In recent months, Biden and his aides have been talking to Saudi officials about their country establishing diplomatic relations with Israel, which would be a major geopolitical coup. In those discussions, the Saudis have asked the United States for security guarantees, more lethal weapons and help with a nuclear energy program. Biden might speak with Crown Prince Mohammed bin Salman, the de facto leader of Saudi Arabia, on the sidelines of a leadership summit of the G20 summit next month in New Delhi.
Some members of Congress, mostly Democrats, have strongly criticised Saudi Arabia for its human rights record, including its long war in Yemen. Those lawmakers will almost certainly raise further doubts about selling more arms to Saudi Arabia or working with it on a civilian nuclear program, which some US officials fear could be cover for a nuclear weapons program.

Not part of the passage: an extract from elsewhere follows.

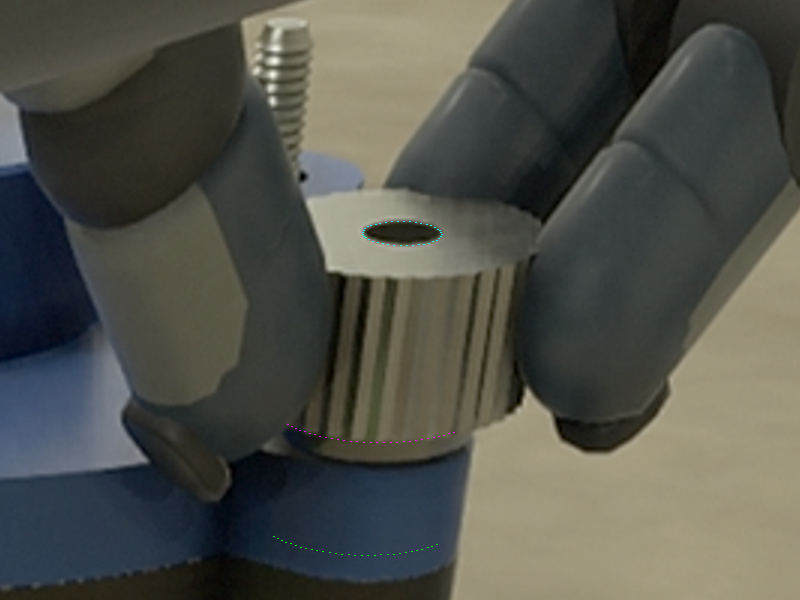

Among those briefed on the killing last December by UN officials was Steven Fagin, the US ambassador to Yemen, according to a person who was present. About that time, the UN also shared information with others at the State Department and with diplomats from France, Germany, Holland, Sweden and the European Union, this person said.
Inside Yemen, the border killings are anything but secret. Some attacks are reported on Yemeni television, and many of those wounded end up in Yemeni hospitals.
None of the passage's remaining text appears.